Sheldon: I didn't invent them, they are there!
Leonard: In what universe?
Sheldon: In all of them, that's the point.

Sheldon: Ah gravity, thou art a heartless bitch.

Sheldon: Excuse me, explain to me an organizational system where a tray of flatware on a couch is valid? Now, I'm just inferring that this is a couch, because the evidence suggests that the coffee table is having a tiny garage sale.

Sheldon: I think that you have as much of a chance of having a sexual relationship with Penny as the Hubble telescope does of discovering at the center of every black hole is a little man with a flashlight searching for a circuit breaker.

Leonard: I didn't like the look of the guy she was with.
Howard: Because he looks better than you?
Leonard: Yeah. He was kind of dreamy.
Sheldon: At least now you can retrieve the black box from the twisted smoldering wreckage that was once your fantasy of dating her and analyze the data so that you don't crash into geek mountain again.
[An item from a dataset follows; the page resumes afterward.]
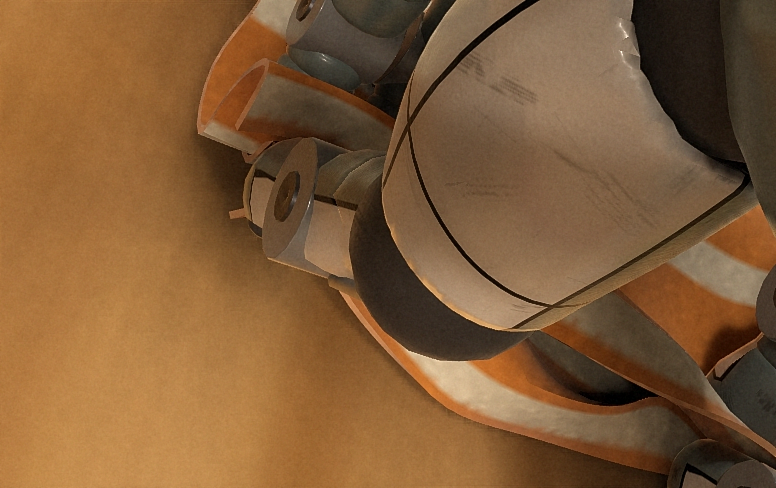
Howard: Sheldon, if you were a robot, and I knew and you didn't, would you want me to tell you?
Sheldon: That depends. When I learn that I'm a robot, will I be able to handle it?
Howard: Maybe, although the history of science fiction is not on your side.
Sheldon: Uh, let me ask you this: when I learn that I'm a robot, would I be bound by Asimov's Three Laws of Robotics?
Raj: You might be bound by them right now.
Howard: That's true. Have you ever harmed a human being, or, through inaction, allowed a human being to come to harm?
Sheldon: Of course not.
Raj: Have you ever harmed yourself or allowed yourself to be harmed except in cases where a human being would've been endangered?
Sheldon: Well, no.
Howard: I smell robot.
Leonard (entering): What's going on around here?
Sheldon: Internet's been down for half an hour.
Raj: Also, Sheldon may be a robot.

Leonard: That's a good song!
Sheldon: If you're compiling a mix CD for a double suicide.
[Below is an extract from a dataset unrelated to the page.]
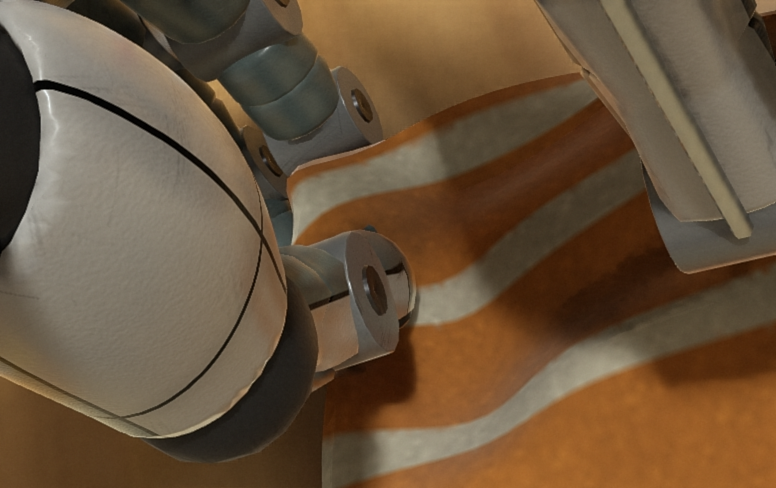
Sheldon: You know, I've been thinking about time travel again.
Leonard: Why? Did you hit a roadblock with invisibility?
Sheldon: Put it on the back burner. Anyway, it occurs to me, if I ever did perfect a time machine I'd go into the past and give it to myself. Thus eliminating the need for me to invent it in the first place.
Leonard: Interesting.
Sheldon: Yeah, it really takes the pressure off.
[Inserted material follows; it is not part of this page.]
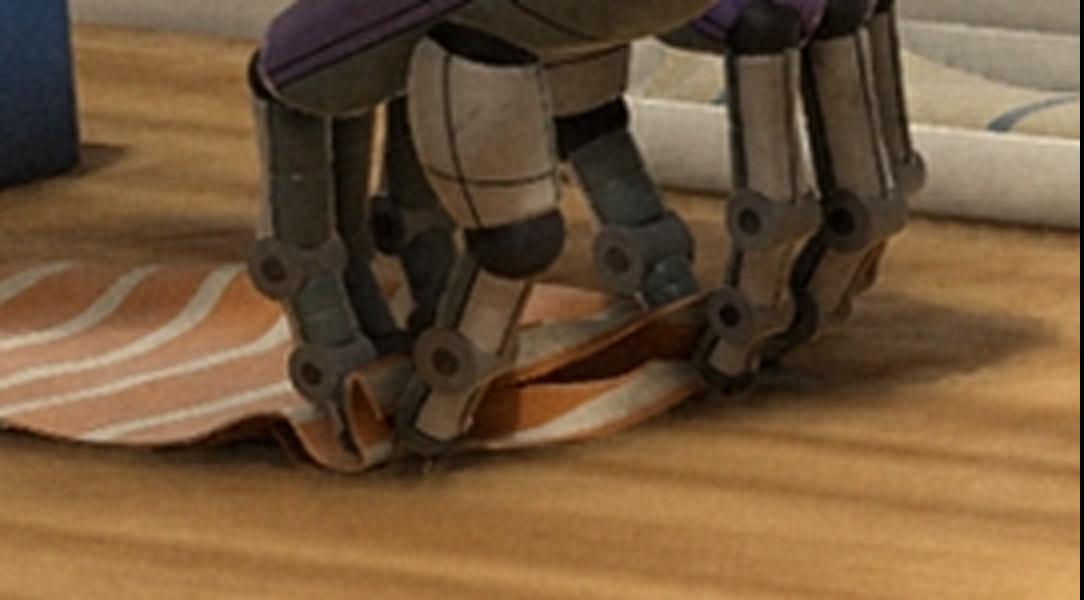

Sheldon: The last department party, Professor Finkleday cornered me and talked about spelunking for 45 minutes.
Leonard: Yes, I was there.
Sheldon: Do you know what's interesting about caves, Leonard?
Leonard: What?
Sheldon: Nothing.

Raj: What a spread. I love this country.
Leonard: Don't they have buffets in India?
Raj: Yes, but it's all Indian food. Try finding a bagel in Mumbai to save your life.

Mary: Leonard called me.
Sheldon: Again, why?
Leonard: Because one of the greatest minds of the Twenty-First Century is breeding glow-in-the-dark fish and weaving serapes.
Sheldon: This is a poncho! Serapes are closed, ponchos are open to the sides, this is a poncho! And neither is an excuse to call someone's mother.

Sheldon (to a knock on the door): Oh, what fresh hell is this?

Leonard: Penny, we make such a good team. Maybe we could enter a couple of "Halo" tournaments sometime.
Penny: Or we could just have a life.
Leonard: I guess for you, that's an option. Ha-ha. Ha.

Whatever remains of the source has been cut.